How sharks survive without the conventional red blood cells formed in bone marrows remains a mystery. Nevertheless, they live because their unique blood is produced in the spleen, epigonal organ, and also created in the Leydig’s organ, which is exclusively present in Chondrichthyes fish like skates, rays, and sawfish. So, while terrestrial animals like lions and humans need bones to support their movement on land, these huge oceanic predators require cartilages to survive in the marine world.

How Do Sharks Cartilage Help Them Adapt to Hunting?

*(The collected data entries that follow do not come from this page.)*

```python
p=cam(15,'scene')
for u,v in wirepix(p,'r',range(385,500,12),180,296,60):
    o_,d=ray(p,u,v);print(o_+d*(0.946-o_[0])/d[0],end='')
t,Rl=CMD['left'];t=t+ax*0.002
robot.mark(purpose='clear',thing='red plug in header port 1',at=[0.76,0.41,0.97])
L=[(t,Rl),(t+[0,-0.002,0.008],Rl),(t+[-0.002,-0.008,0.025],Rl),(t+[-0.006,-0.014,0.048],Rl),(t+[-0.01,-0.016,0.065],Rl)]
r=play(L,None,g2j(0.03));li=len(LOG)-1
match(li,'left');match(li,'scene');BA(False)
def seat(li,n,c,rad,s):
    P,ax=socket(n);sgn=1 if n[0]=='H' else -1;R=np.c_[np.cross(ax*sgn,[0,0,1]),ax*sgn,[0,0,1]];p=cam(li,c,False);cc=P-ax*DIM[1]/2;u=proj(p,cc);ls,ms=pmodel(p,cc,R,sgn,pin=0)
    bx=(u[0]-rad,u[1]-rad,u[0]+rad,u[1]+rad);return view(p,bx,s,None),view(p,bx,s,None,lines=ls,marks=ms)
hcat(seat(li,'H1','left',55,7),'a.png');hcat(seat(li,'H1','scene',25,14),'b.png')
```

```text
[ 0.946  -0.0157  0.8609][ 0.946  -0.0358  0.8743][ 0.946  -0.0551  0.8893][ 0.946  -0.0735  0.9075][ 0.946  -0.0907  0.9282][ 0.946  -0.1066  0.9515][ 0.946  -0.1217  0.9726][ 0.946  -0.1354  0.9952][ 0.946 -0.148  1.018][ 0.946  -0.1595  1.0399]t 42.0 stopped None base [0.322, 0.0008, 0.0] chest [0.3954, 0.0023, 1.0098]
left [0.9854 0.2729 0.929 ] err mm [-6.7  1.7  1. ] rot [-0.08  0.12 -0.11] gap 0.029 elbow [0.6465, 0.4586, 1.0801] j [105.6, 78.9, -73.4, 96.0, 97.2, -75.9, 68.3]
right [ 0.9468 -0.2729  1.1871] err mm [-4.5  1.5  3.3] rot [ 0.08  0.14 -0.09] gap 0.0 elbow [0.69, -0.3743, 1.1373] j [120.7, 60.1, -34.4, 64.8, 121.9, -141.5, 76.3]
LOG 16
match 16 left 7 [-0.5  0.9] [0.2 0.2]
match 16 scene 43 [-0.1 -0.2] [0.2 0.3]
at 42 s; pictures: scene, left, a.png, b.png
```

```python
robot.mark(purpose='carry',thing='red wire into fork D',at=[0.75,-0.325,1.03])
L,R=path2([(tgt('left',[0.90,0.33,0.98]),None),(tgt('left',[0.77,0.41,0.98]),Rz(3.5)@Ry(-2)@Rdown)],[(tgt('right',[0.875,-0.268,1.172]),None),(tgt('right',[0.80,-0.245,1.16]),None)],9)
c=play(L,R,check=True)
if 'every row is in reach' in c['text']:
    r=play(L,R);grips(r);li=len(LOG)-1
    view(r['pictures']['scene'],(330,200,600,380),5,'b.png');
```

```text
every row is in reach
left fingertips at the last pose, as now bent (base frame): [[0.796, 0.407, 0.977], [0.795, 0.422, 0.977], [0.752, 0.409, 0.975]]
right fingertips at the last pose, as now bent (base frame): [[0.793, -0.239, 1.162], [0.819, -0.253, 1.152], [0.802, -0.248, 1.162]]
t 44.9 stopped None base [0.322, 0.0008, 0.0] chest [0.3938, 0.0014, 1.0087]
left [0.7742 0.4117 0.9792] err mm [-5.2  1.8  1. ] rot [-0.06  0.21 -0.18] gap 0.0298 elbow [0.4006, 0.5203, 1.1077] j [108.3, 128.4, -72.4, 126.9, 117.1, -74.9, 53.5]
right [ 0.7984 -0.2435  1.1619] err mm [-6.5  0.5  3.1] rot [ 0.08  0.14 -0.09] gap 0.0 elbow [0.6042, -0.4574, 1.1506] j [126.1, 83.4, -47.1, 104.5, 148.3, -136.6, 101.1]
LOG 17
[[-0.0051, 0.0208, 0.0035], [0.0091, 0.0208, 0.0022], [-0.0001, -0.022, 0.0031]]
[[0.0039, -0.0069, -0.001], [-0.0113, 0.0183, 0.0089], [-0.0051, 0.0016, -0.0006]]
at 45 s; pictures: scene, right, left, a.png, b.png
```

Over the years, different researchers questioned the advantages of cartilage over bones. Interestingly, they began to access the advantages of cartilage skeletons to understand how they evolved. Researchers found that sharks remained substantially unchanged because their cartilaginous skeletons had incredible advantages that helped with their marine adaptation. These advantages include:

  • Weight minimization: Cartilage is tough and dense, although not as heavy as bone. Interestingly, it is easier for sharks to swim at high rates with this cartilage, propelling them to become extremely efficient predators.
  • Cartilages are buoyant: Unlike other bony fish, sharks do not require swim bladders to maintain neutral buoyancy due to their lightweight cartilage-based skeleton. Amazingly, they have more energy for propulsion because they do not have to exhaust extra energy to stay afloat. Another stunning benefit of buoyancy allows them to save energy for their hunting sprees.
  •  Flexibility: No doubt, cartilages are bendable. But, animal skeletons that consist majorly of bones strongly depend on cartilage at some point in their joints to bend and flex. For sharks,  their complete skeleton made of cartilage enables them to turn and move faster when hunting prey.
  • Bite force: Predatory animals like sharks, crocodiles, and bears have the deadliest bite force of any living creature. However, for sharks, the force of their bites can be attributed to their cartilaginous skeleton because it permits their jaws to be more flexible and it is intimately connected to the musculature. The powerful bite force allows sharks to destroy their prey faster while exhausting less energy.
  • Thick Skin: Sharks skin protects them by functioning like an exoskeleton while remaining flexible. 

Are Sharks Vertebrates? 

Vertebrates, which include mammals, birds, reptiles, amphibians, and fish, are members of a vast group of animals characterized by a backbone or spinal column. Sharks are unmistakably vertebrates, despite their lack of bones.

Two enormous, tube-like sections of cartilage form their exceptional spinal columns. Interestingly, it protects their spinal cord the same way the one made of bones does.

What Are Sharks Scales Made Of?

Sharks have been genetically predisposed to evolve as great creatures endowed with unique features. They are covered in scales; however, they are not the same as those found on other fish ( since they do not lay flat on their skin). Their microscopic tooth-like scales are called dermal denticles, and they assist them navigate faster in the water while influencing drag and thrust in hunting fast-moving prey. Sharks swim through the water with their scales pointing outwards and upwards while creating a rippling effect. 

Is Eating Shark Legal in the United States?

In certain parts of the United States, people consume shark meat because sharks produce a lot of meat due to their gigantic body mass. However, it is not particularly popular in the United States since several species located off the coast are endangered, and shark meat has been reported to have high levels of mercury. Most shark hunters resort to finning.

What Exactly is Finning?

While eating shark fins isn’t a problem for most people, shark finning is nevertheless a problem for sharks worldwide. Sadly, the human race has been cruel to aquatic creatures, including sharks. The process of unremorsefully capturing innocent sharks, removing their fins, and brutally releasing them back into the water alive is known as finning. The pathetic finless sharks are rendered utterly powerless, sinking to the ocean floor and suffocating or eaten by other fishes. This brutal finning wastes 95% of the animal’s meat. Due to fins’ monetary and cultural value, many fishermen believe it is more cost-effective to save room on their boats by bringing only the fins back to shore rather than the complete shark.